Interview: Sandro Lorandi, Babyrace

from FIA Karting

A former KZ driver, Sandro Lorandi created the Babyrace team to support his sons Alessio and Leonardo in their debut in kart racing.

With the good results, the team quickly grew to become one of the most successful at international level. Alessio won the first CIK-FIA KF-Junior World Championship in 2013 in Bahrain. Despite the transition of his two sons to single-seater racing, Sandro Lorandi continues to satisfy his passion for motor sport by training young drivers for high-level competition at the Babyrace Driver Academy.

Sandro Lorandi (pic – FIA Karting/KSP)

At the beginning of June 2020, he takes stock of the upcoming resumption of competition as the COVID-19 situation improves day by day.


Like everyone else, we stopped all sporting activity at the end of February, a complete three-month disruption. Fortunately, karting is not my main professional activity and I was able to face this turmoil with less difficulty than others. I tried to support the Babyrace Driver Academy collaborators who found themselves without work as much as possible so that they wouldn’t find themselves in financial difficulty.

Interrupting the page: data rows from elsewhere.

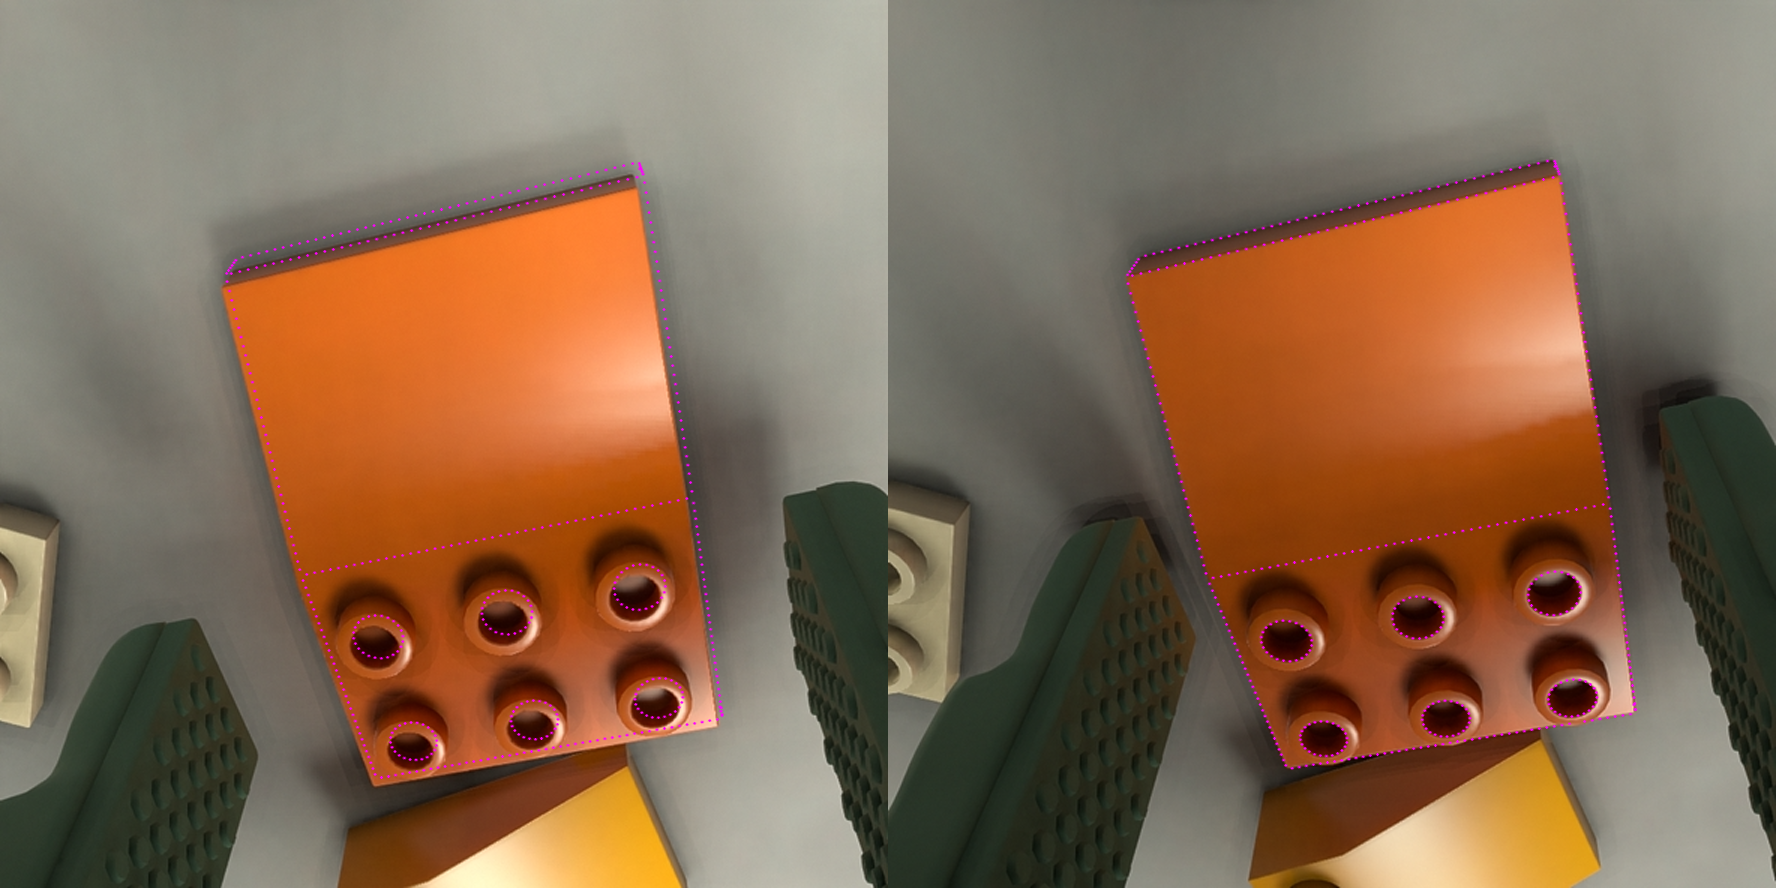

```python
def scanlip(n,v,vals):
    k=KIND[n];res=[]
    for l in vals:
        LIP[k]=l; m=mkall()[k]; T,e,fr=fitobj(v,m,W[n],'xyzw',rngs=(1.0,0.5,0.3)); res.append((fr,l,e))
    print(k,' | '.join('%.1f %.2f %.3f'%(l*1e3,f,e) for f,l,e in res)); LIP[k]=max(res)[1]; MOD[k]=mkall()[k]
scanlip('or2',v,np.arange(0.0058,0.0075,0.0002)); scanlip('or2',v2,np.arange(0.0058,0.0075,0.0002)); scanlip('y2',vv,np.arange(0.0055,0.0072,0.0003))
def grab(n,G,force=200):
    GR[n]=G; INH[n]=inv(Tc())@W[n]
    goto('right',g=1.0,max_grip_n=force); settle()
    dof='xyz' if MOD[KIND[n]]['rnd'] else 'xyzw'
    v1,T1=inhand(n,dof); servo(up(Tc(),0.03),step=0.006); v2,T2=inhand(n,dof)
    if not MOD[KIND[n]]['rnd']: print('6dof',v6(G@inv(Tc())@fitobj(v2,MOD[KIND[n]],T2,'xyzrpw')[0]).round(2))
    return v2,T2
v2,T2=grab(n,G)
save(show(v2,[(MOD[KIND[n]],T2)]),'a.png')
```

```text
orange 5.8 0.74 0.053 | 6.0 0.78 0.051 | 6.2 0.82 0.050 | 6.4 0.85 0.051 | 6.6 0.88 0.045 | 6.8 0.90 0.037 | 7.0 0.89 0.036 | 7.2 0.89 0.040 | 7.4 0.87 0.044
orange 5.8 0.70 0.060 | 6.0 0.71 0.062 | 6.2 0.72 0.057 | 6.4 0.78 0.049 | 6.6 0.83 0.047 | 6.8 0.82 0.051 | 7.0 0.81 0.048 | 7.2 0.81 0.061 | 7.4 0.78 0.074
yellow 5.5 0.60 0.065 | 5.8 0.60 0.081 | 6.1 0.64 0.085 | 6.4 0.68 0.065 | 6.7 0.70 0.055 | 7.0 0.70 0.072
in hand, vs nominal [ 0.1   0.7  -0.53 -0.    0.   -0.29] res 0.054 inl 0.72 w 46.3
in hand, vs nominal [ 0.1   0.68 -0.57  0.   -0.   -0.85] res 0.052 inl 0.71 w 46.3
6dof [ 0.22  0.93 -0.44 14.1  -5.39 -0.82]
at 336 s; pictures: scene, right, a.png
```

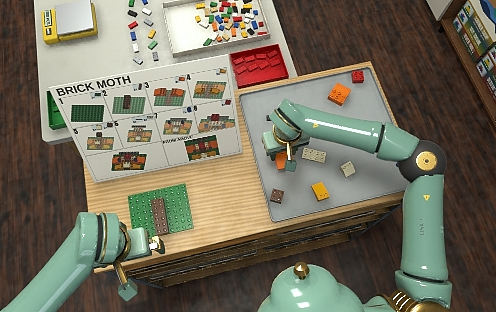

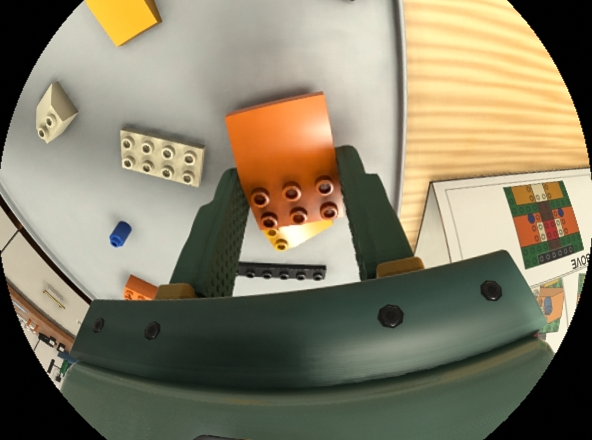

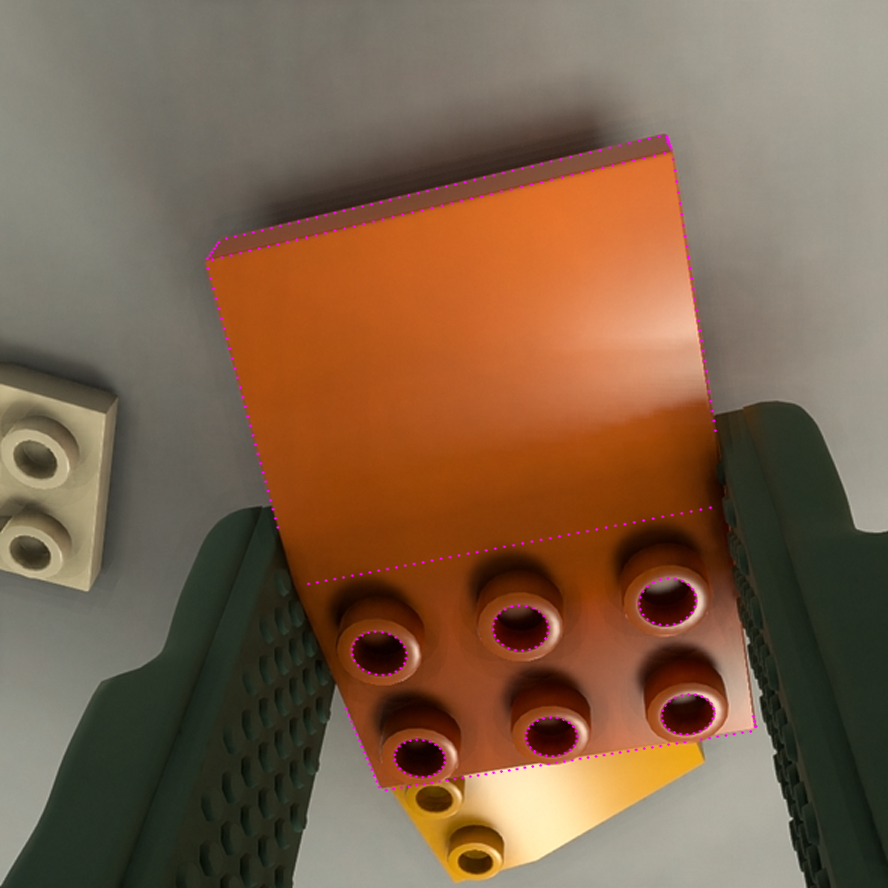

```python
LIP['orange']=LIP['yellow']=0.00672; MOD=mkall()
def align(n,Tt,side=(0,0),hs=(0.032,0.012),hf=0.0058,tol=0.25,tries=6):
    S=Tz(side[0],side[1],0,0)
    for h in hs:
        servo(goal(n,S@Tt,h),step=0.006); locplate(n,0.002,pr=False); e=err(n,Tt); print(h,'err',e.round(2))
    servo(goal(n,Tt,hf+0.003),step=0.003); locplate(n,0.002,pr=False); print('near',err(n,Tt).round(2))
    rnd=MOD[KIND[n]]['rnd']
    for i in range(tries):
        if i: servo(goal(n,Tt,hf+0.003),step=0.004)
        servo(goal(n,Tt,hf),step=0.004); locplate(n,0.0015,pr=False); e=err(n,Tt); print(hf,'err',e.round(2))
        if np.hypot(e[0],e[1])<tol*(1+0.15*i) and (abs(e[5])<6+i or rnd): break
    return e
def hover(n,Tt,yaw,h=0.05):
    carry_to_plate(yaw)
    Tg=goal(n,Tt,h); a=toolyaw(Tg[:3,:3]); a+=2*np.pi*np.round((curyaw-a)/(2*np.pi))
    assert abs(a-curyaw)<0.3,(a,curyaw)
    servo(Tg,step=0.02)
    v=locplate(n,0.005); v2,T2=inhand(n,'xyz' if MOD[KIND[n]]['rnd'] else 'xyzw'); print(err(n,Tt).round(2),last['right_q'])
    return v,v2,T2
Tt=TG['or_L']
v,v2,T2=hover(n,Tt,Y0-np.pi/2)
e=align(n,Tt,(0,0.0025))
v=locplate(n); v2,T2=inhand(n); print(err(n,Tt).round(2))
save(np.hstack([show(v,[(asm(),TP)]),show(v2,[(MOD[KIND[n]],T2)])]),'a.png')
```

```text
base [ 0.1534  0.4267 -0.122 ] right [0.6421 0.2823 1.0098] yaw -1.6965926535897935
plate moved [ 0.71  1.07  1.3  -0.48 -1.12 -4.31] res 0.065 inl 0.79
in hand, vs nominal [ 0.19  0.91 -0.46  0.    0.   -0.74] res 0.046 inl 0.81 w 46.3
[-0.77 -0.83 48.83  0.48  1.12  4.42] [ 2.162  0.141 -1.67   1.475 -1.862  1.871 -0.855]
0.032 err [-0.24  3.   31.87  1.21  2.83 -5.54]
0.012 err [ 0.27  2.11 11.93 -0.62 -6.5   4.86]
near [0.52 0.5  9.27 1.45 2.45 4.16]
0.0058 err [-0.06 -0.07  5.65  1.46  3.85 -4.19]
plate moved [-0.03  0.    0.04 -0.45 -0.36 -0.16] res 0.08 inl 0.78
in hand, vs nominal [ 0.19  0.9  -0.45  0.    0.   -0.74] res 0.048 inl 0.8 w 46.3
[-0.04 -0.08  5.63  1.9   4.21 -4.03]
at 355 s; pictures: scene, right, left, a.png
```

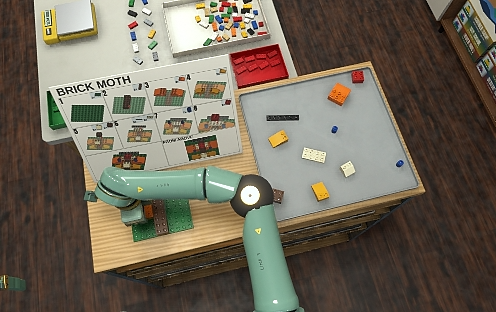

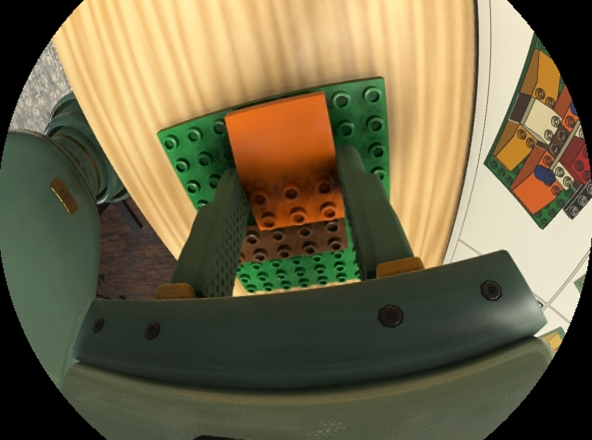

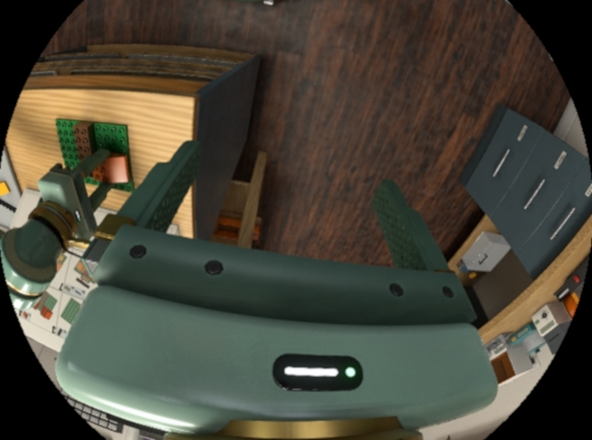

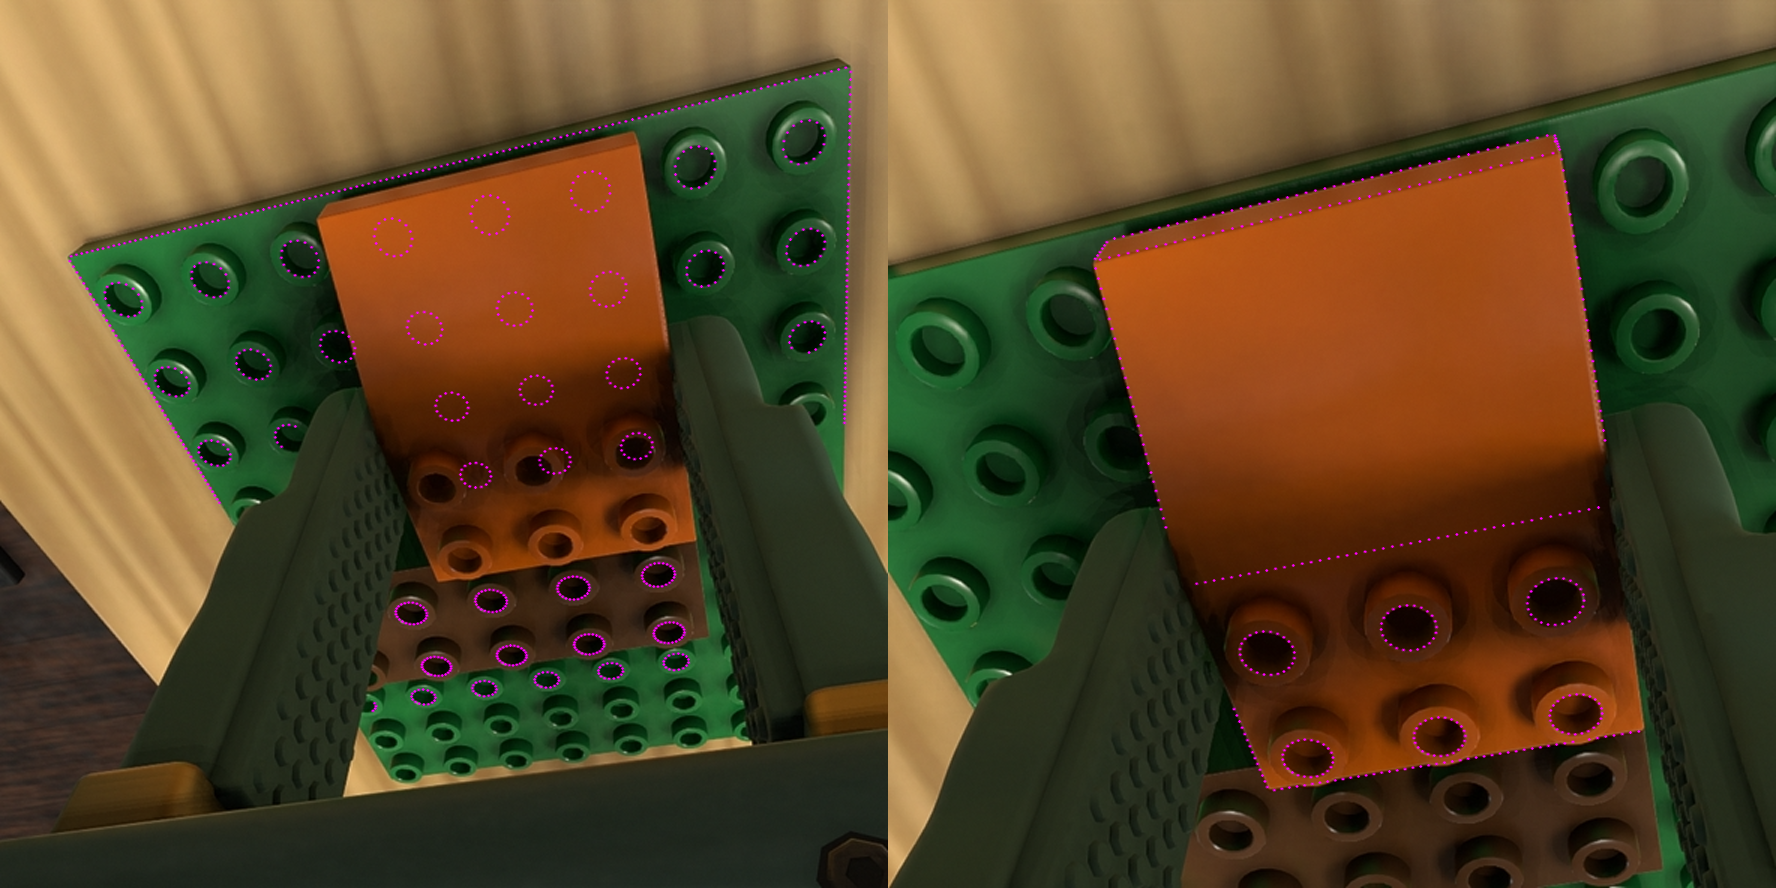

After the storm we experienced in Italy, the situation is returning to normal. We were able to resume our activity at the beginning of June by starting to train young Italian drivers. Europeans will soon be able to move around normally and we expect to welcome other nationalities shortly.

However, it remains complicated for some countries. I think that Russians and Asians, like our Indonesian driver, still face difficulties in travelling to Europe. Air transport has not yet resumed normally and not all borders have reopened to date. We will have to wait for traffic between every country to be as smooth as before.


We need and we are very much looking forward to restarting racing. The latest news is that the international races will be able to start again in July in Italy and we will be present at the major races scheduled in our country. Our drivers and their families are very motivated. 

In terms of health, the new habits we have adopted to limit the risks of infection in our daily lives will also apply to competition. These are actions that have become familiar now and will be applied in the tent and in the paddock. We have to trust everyone’s sense of responsibility: drivers, technicians, mechanics, etc. These are new constraints that are not limited to karting.

Motor sport as a whole must be reasonable with regard to the health rules to be respected, but we should not fall into excessive precautions that would be detrimental to everyone. Our work must be able to be carried out calmly with an intelligent approach to current problems.


I don’t believe that we should revolutionise everything under the pretext that not everyone can reach the highest level of competition. The appeal of karting is currently very wide. There are different ways of practicing this sport depending on one’s objectives and means.

The top of karting will remain expensive, because competition is fierce when you aim for the top. I am in a good position to know how much it costs to run a team and I don’t see how these costs could be significantly reduced. I know it’s not easy for everyone, but I think that families can also choose a leaner programme according to their resources and still get their child to race.